= Visoba Khechara =

Indian Marathi saint in the Varkari tradition

Visoba Khechara (unknown - 1309 CE), spelled also as Visoba Khechar or Visoba Khecar, was the yogi-guru of the Varkari poet-saint Namdev (c.1270-1350) of Maharashtra, India. Visoba was a disciple of the Varkari poet-saint Jñāneśvar (c. 1275-1296). He had linkages with the Varkari tradition as well as the Nath tradition of Maharashtra. Though a staunch Shaiva, Visoba has composed verses in praise of the god Vithoba, the patron deity of the Varkari faith. He has also composed a metaphysical treatise called the Shatsthala.

==Etymology==
The name Visoba is derived from the word viṣṇein, which means to relax and relates to the meeting of Visoba with Namdev. The latter part of the name Khechara (lit. "one who is moving in air") relates him being a Siddha, a Tantric master possessing magical powers and his linkage to the Nath tradition of Maharashtra. Another theory relates his name khechara, literally meaning a mule in Marathi, as the name Dnyaneshwar and Muktai called him in contempt, when Visoba refused to believe in their powers.

==Life==
Visoba either lived in Amvadhya or Barshi. The story of Visoba's transformation is told in Mahipati's Bhaktivijay. In the text, Visoba's real name is said to be Visoba Chati. He is described as a Panchal Brahmin, who was jeweller by profession, and hated Jñāneśvar and his siblings and created obstacles in their path.

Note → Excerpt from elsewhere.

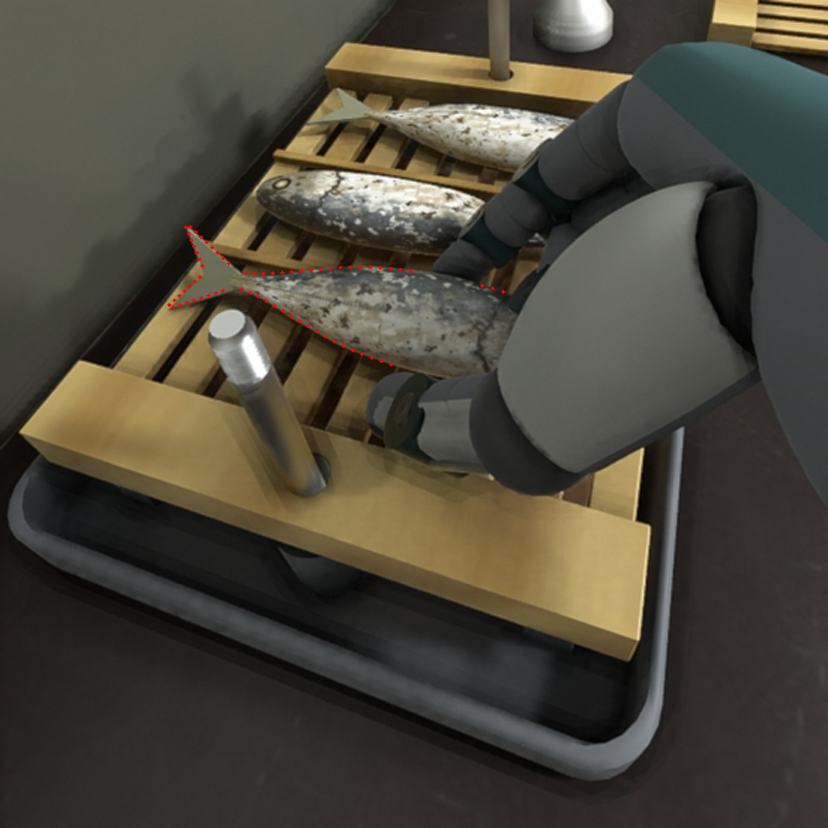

Once, when Jñāneśvar's sister Muktabai went to get some earthenware from the potter, Visoba struck her angrily and disallowed the potter to sell her his pans. Disheartened, Muktabai returned home and told the tale to Jñāneśvar. The text says he heated his back by his yogic powers and Muktai baked the food on his back. Astonished by seeing this miracle, Visoba repented and asked for forgiveness from Jñāneśvar. Initially, Jñāneśvar calls Visoba "a mule", which gave him the name "Visoba Khechara". Visoba had refused to acknowledge Jñāneśvar and Muktabai, but after knowing their spiritual greatness he became their disciple. Even though older than Jñāneśvar, he is described as his servant ("Kimkara") by Bahinabai.

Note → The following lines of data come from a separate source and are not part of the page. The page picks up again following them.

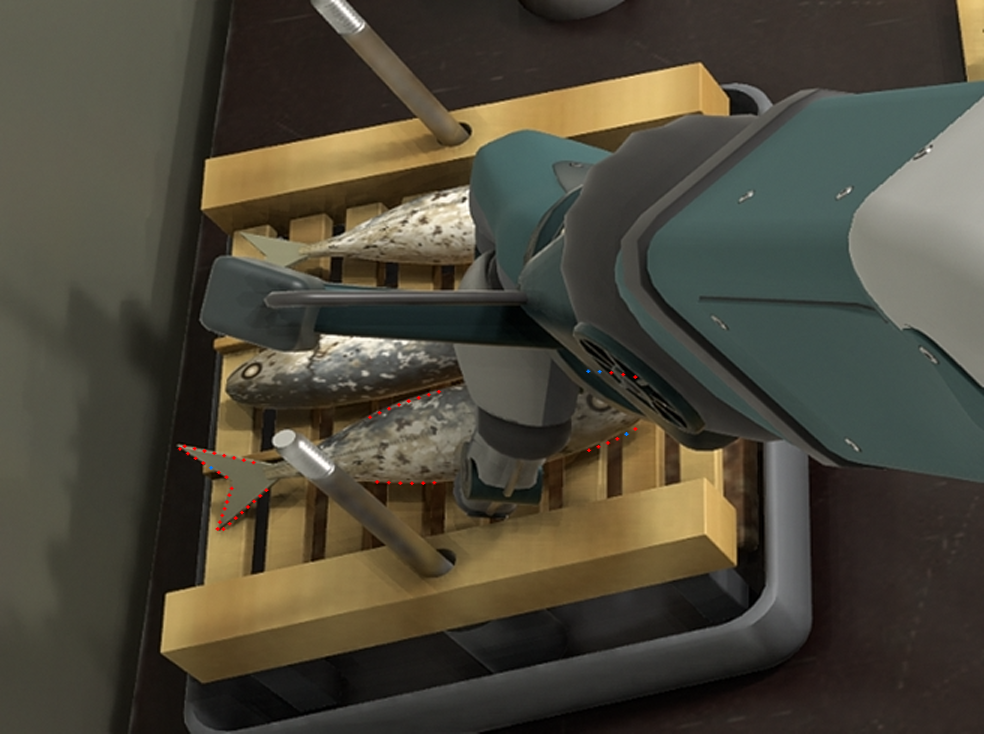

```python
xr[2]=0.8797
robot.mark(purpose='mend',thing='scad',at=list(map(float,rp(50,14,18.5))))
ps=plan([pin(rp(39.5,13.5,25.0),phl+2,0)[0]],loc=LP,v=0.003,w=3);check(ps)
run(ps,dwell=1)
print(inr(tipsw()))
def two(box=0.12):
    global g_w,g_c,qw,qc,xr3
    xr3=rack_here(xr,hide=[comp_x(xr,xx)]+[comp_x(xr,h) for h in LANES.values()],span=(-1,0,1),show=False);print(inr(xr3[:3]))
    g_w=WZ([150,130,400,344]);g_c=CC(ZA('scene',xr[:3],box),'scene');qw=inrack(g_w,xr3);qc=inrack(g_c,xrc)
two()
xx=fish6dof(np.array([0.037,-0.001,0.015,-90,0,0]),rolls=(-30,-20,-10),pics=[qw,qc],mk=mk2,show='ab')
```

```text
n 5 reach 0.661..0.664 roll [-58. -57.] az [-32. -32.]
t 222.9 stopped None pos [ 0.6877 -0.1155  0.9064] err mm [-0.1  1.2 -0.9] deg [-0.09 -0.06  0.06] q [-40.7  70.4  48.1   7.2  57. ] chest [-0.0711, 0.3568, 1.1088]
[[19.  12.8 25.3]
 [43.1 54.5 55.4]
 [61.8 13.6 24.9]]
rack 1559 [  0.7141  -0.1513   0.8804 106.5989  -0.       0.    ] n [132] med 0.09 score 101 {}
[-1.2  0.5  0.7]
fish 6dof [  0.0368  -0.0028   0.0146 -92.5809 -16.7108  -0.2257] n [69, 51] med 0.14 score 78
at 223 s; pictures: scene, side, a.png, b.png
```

According to the text Dnyandev Gatha, Jñāneśvar and Muktabai instructed Namdev to journey to Aundha Nagnath Temple in search of a proper guru. In the temple, Namdev finds Visoba resting with his feet on the sacred lingam, the symbol of Shiva. Namdev reproached him for having insulted Shiva. Visoba asked Namdev to place his feet elsewhere, wherever Namdev placed Visoba's feet a Linga sprang up. Thus, through his yogic powers, Visoba filled the whole temple with Shiva-lingas and taught Namdev the omnipresence of God. Other texts which record Visoba as the guru of Namdev are the Guru Granth Sahib of Sikhism. Some texts call him Visoba Khecharnath Nathpanthi, linking him to the Nath tradition.

He also accompanied Jñāneśvar and Namdev on their pilgrimages. He died in Barshi on Shravana Shuddha Ekadashi, the 11th lunar day in the fortnight of the waxing moon in the Hindu month Shravana, in 1309.

==Teachings and literary works==
Visoba denounced idol-worship and advises Namdev to not worship God as a stone image. He says:

A stone god never speaks. What is the possibility then of his removing the disease of mundane existence? A stone image is regarded as God but true God is wholly different. If a stone god fulfils desires, how is it that he breaks when struck? Those who adore a god made of stone, lose everything through their folly. Those who speak and hear that a god of stone speaks to his devotees are both of them fools. Whether a holy place is small or large there is no god but stone or water. There is no place which is devoid of God. That God has shown Nama (Namdev) in his heart and thus Khecar (Visoba) confers a blessing on him.

Visoba wrote abhangs in praise of the god Vithoba, the patron-deity of the Varkari tradition. The Jñāndev Gātha also mentions Khechara as playing at the Gopal-kala festival in the Pandharpur where Vithoba's chief temple is located along with the brothers Jñāneśvar, Nivruttinath and Sopan. This also suggests Visoba being a devotee of Vithoba. Visoba has also written a manuscript called Satsthal.